冯旭问道:“你为什么不对他们说起这书,却唯独告诉我们三人呢?”
“先祖的藏书大部分都被人盗走了,留下的这本著作鲜有人知,除我管家人,外人不可能知晓。我能感觉出来,你们是真的仰慕先祖,所以才告诉你们。”
钱金笑着说道:“恐怕还是冯旭回答上了你的提问吧?”
几人相视一笑。随后,冯旭询问管勋,现在能否让三人看看他的孙子管昊翀,毕竟只有真正看到孩子,才能知道到底问题出在了哪儿。
管勋没想到几人不问《仰观星书》,而是直接关心起他的孙子,内心更加坚定地认为这次应该是遇到高手,而且是善人了。
事不宜迟,三人起身,收拾一下就要陪同管勋去往他的家中。门外,蔡良正在低头看着手机,见秦振三人出来,赶忙迎了上来。
秦振笑着传音告诉蔡良,目前先不用打听消息了,等他们将手头的事情办妥后,一定会满足蔡良一个愿望的,当然,这个愿望绝对不能太离谱。
蔡良怔怔地站在门口,他明明没有看到秦振对自己说话,可是为什么声音会传到自己的耳中。等他回过神来后,面前的四人已经走远了。
突然,一股巨大的幸福感将蔡良差点给砸晕,本来之前他见钱金是个神卜,还想问对方关于自己将来的财运如何,现在想来,这种白痴问题绝对不要问。

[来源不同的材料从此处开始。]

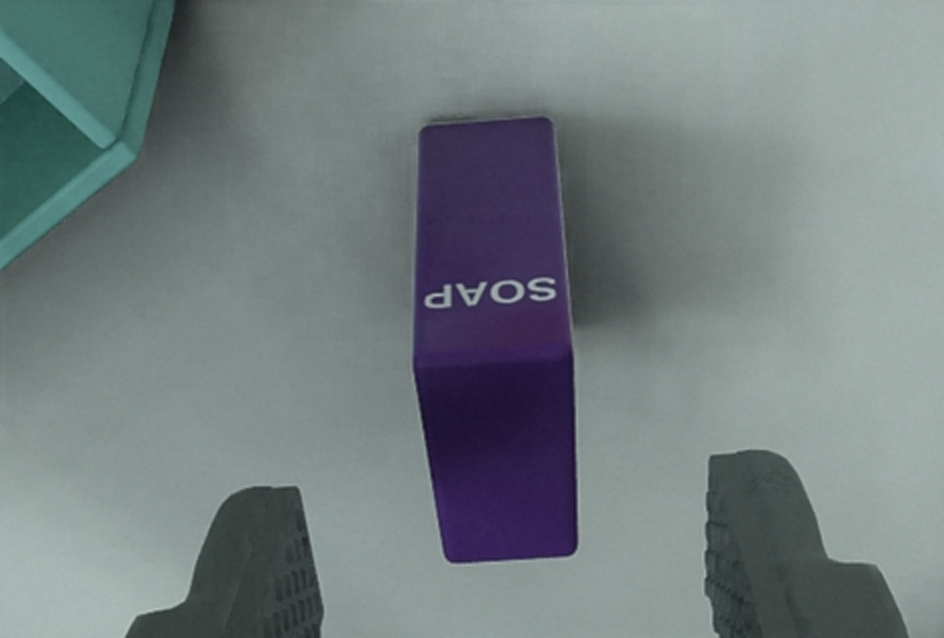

他记得,上次自己谈到钱的时候,钱金可是很生气的,还告诉他要慎言,现在想来,对方的一挂恐怕不是自己花钱能承受得起的。
突然,蔡良很后悔,当初为何要问钱金那样一个白痴问题,简直纯属是浪费一次宝贵的机会,这三人跟着林家老二来的,可能是泛泛之辈吗?
蔡良在后悔的同时,又羡慕起林慧振来,难怪人家高自己好几个档次,别的不说,就冲人家的交际圈,就不是自己能够相比的。

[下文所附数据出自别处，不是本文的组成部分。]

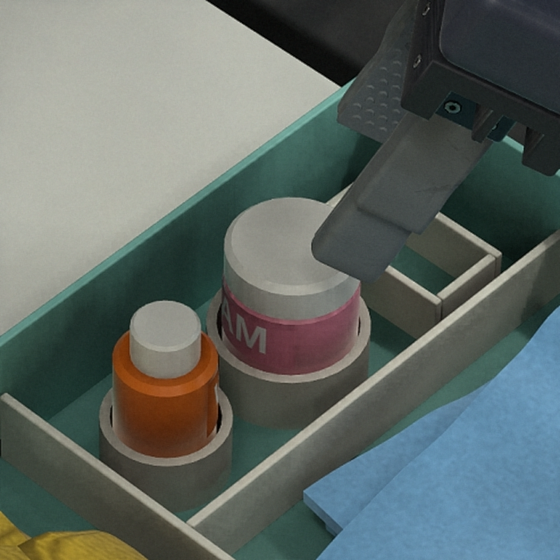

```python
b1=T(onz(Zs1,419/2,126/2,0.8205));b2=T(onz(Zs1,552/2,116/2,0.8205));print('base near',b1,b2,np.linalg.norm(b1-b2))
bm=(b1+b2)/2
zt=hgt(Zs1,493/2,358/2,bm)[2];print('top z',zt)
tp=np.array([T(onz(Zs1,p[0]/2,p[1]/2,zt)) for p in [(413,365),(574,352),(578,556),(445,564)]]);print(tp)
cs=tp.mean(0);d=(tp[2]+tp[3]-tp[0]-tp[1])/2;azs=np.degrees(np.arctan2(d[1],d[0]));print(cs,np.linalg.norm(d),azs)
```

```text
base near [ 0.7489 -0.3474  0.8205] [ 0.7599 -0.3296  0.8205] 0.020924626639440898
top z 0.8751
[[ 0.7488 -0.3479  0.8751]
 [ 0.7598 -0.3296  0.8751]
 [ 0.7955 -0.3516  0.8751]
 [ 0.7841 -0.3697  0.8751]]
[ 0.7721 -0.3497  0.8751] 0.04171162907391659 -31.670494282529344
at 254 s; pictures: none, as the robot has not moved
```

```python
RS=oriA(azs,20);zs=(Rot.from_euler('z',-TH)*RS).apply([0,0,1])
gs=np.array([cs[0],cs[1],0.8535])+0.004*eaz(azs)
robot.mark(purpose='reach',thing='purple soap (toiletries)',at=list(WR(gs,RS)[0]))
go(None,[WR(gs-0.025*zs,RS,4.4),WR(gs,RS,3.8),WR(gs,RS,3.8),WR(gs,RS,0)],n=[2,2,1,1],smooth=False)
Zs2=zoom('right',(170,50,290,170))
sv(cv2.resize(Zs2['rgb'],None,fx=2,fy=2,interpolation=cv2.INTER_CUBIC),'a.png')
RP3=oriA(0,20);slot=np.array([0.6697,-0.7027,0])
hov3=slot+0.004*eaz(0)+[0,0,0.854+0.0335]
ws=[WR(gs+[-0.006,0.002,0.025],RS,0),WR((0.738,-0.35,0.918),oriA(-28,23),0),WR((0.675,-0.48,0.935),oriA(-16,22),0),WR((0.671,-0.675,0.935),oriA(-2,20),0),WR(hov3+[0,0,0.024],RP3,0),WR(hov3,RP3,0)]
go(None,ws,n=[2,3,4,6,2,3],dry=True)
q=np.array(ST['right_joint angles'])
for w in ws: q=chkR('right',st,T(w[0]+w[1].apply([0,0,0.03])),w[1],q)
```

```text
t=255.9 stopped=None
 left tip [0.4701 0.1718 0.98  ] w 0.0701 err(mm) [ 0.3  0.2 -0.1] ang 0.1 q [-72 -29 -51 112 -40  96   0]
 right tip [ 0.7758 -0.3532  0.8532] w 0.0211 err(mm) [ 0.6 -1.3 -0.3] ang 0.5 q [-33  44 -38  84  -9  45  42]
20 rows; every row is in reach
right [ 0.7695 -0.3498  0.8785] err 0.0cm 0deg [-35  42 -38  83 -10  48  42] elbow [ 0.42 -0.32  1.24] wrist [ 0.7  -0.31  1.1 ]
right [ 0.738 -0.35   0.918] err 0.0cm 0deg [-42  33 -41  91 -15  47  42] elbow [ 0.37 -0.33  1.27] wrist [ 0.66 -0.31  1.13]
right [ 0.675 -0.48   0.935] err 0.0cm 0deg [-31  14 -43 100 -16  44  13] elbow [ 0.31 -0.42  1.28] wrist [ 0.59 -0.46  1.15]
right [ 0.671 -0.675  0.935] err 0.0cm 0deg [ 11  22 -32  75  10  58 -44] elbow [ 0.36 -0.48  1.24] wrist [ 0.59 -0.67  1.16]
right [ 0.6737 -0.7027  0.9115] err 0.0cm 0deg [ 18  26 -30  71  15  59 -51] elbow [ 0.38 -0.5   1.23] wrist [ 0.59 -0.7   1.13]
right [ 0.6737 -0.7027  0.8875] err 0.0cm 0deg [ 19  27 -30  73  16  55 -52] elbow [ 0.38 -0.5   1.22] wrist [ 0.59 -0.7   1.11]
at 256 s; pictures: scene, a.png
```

好在这次通过自己的努力,才得到了秦振三人的肯定,这天赐的宝贵机会,自己一定要想一个对自己最有利的问题来求对方。
秦振三人跟随管勋来到了他的住处,三间瓦房映入几人的视线中,可以看出,管勋的家境不是很好,房子已经有了年代感,显然已经年久失修。
管勋告诉几人,这房子还是儿子和儿媳在世时,挣钱盖的。如今这么多年过去了,房子还是老样子。
因为齐鲁的土地虽多,但是人口更多,所以分摊到每个农民手上的地就不多了,这些年,自己靠着微薄的土地收入外加打零工才供孙子读书。
如今孙子管昊翀成了傻子,自己也没有必要外出打工了,爷孙俩就靠着两亩地度日,毕竟自己要腾出很多的时间来照顾孙子。
几人一边说话,一边向房门内走去。屋子里还算整洁,东西摆放得井然有序,经过门廊,几人进了里屋。
当秦振三人看到躺在炕上的少年时,内心不由得微微抽动起来。只见一个大小伙子,露着脑袋,将一床大被紧紧地裹在了身上。
管勋走上前去,用那干瘪的老手轻轻地摩挲着少年的头发,一边摸一边说道:“小翀,家里来人看你了!”
管昊翀对老人的话充耳不闻,就那样将头露在外面,眼睛直勾勾地盯着棚顶,就像棚上有吸引自己的东西一样,同时嘴中不知在嘀咕着什么。
秦振三人走上前去查看,只见管昊翀这个大小伙子,虽然眼神不太正常,给人一种飘忽不定的感觉,但是眉宇间却透露着一股精气神。